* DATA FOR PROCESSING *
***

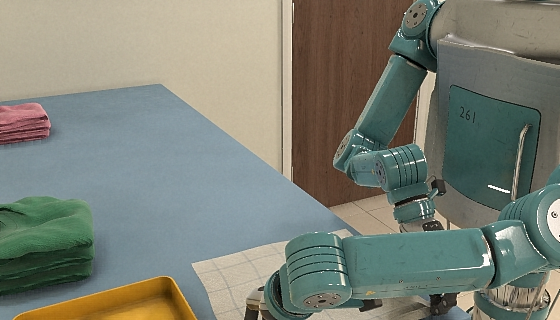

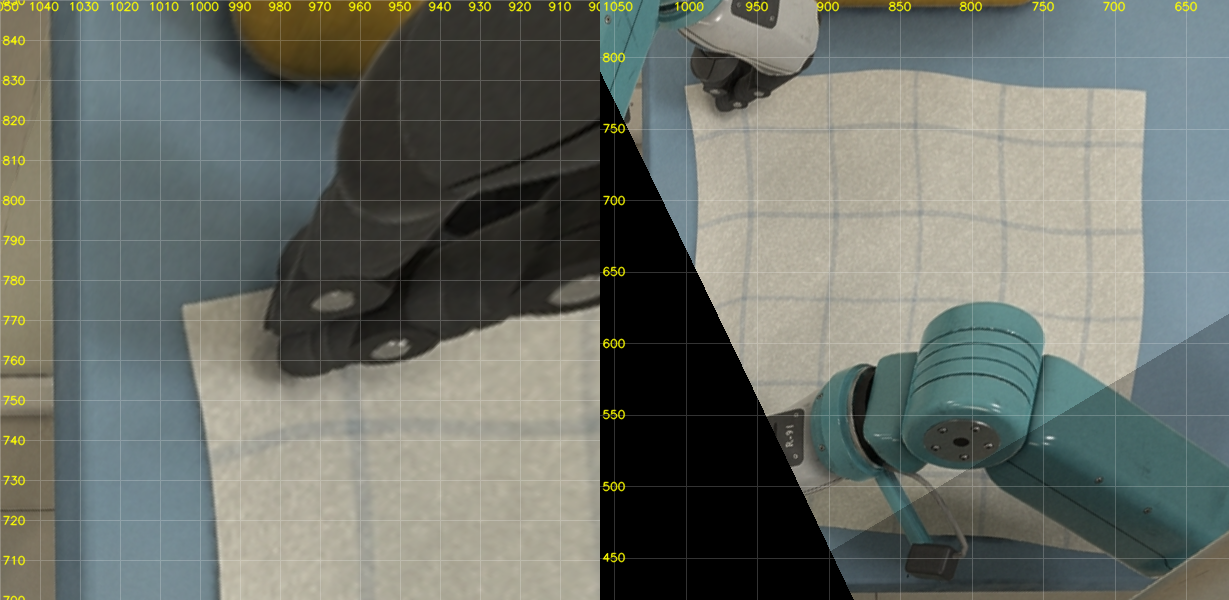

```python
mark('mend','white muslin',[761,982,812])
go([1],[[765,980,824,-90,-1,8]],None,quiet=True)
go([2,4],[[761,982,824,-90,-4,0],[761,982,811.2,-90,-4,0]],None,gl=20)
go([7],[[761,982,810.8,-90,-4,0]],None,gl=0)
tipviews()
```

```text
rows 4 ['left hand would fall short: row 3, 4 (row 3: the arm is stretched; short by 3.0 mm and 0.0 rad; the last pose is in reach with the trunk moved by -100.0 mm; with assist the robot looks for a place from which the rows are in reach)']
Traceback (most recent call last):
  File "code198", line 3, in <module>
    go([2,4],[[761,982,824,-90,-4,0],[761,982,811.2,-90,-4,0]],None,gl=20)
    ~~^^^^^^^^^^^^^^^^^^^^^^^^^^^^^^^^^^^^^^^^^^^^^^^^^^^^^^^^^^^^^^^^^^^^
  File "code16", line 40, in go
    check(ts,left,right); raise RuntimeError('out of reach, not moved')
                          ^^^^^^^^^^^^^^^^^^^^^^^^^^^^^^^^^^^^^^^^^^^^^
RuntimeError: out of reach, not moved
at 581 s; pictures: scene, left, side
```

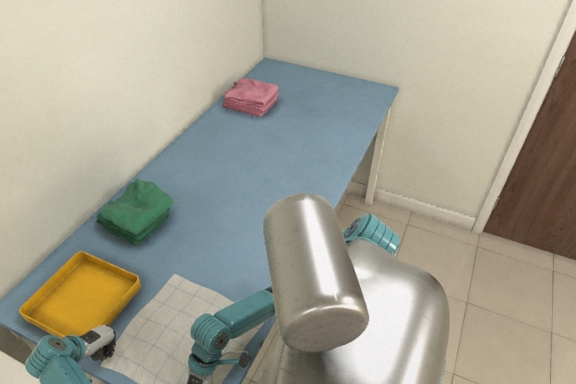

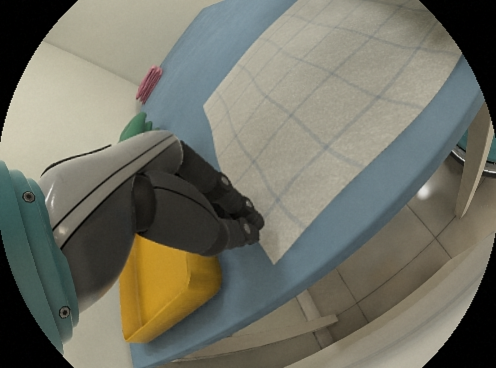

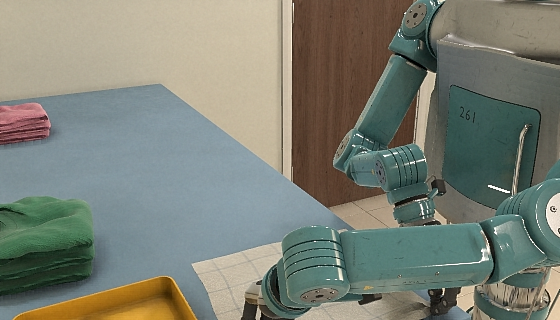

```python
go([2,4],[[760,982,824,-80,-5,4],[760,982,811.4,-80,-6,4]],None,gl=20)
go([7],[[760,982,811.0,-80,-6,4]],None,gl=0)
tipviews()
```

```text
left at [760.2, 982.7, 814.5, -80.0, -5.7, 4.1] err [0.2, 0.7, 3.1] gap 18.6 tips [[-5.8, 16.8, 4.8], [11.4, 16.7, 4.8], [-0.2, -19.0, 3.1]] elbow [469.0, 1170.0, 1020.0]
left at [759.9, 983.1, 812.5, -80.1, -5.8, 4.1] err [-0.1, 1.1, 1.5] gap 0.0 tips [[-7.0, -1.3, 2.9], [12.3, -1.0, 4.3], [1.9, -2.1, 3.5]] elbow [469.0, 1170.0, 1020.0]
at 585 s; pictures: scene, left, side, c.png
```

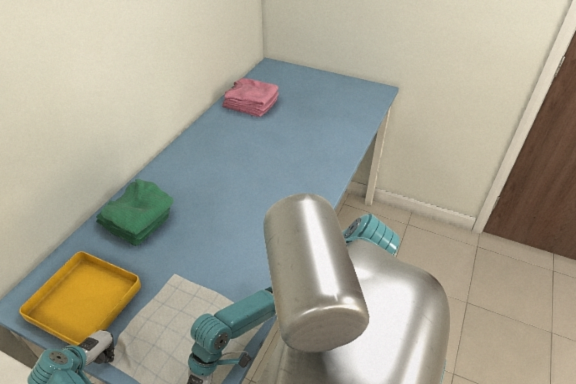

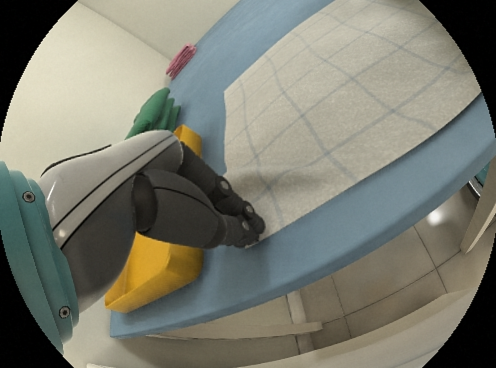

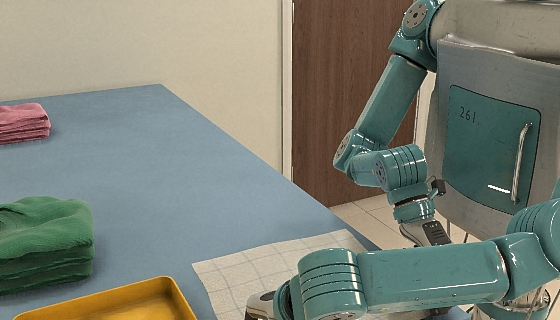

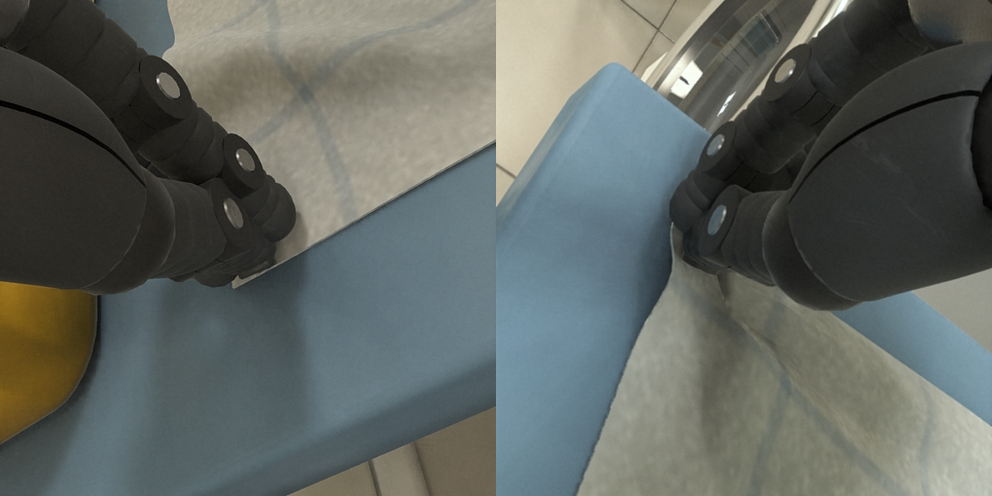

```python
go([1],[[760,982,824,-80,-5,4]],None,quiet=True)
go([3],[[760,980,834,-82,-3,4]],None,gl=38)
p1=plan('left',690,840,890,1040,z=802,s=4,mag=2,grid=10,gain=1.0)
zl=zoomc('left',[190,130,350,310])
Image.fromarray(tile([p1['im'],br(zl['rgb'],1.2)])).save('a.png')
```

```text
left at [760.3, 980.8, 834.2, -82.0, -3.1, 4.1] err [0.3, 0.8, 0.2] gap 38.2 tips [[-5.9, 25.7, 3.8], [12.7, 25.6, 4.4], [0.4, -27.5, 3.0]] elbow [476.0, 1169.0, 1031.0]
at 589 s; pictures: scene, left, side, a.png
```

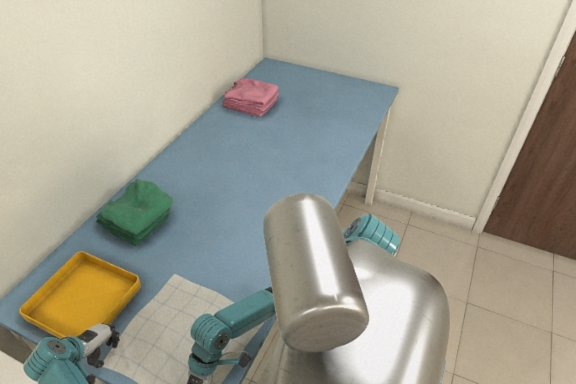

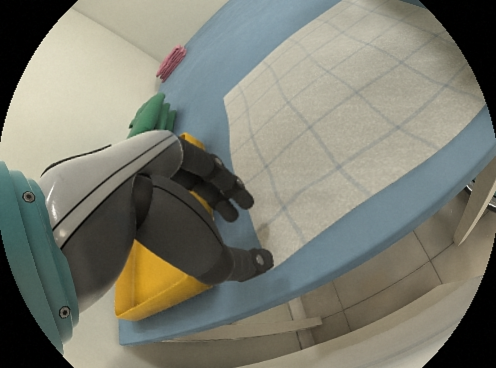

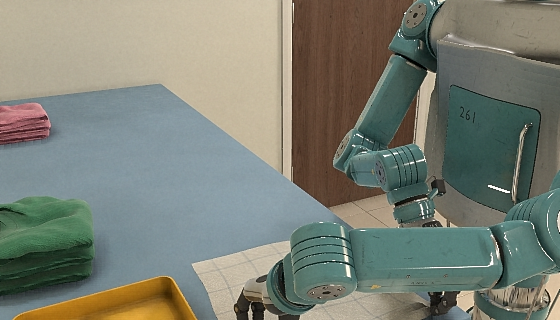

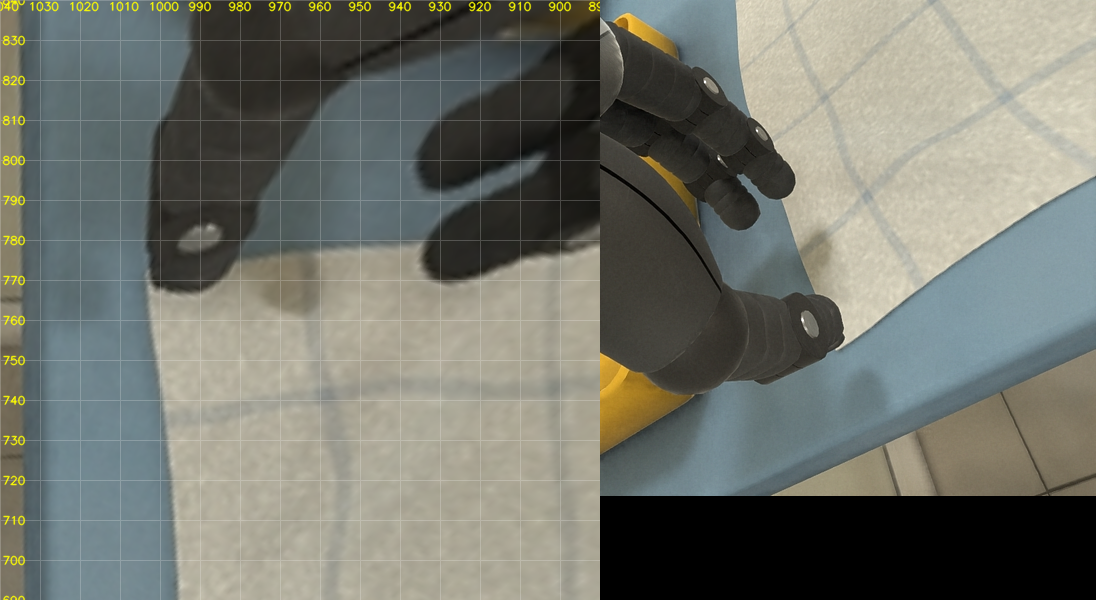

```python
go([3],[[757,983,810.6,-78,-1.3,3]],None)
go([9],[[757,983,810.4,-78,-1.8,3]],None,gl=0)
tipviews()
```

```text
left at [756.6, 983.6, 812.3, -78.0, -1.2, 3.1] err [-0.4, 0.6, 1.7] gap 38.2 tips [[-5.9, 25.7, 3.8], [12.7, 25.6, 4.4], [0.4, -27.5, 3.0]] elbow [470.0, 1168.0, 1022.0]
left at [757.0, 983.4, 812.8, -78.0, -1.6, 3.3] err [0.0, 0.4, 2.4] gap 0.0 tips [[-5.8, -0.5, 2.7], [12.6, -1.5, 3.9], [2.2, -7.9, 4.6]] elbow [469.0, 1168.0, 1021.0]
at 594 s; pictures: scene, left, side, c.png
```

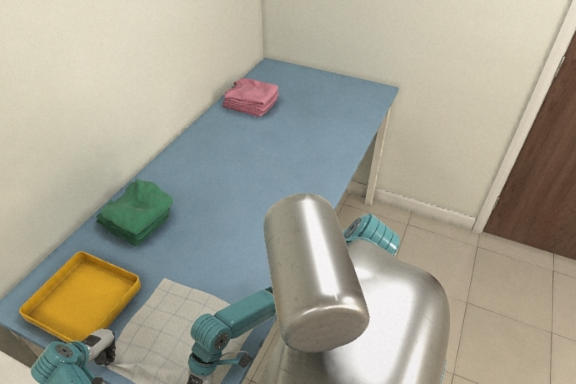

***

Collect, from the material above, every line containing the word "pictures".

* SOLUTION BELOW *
at 581 s; pictures: scene, left, side
at 585 s; pictures: scene, left, side, c.png
at 589 s; pictures: scene, left, side, a.png
at 594 s; pictures: scene, left, side, c.png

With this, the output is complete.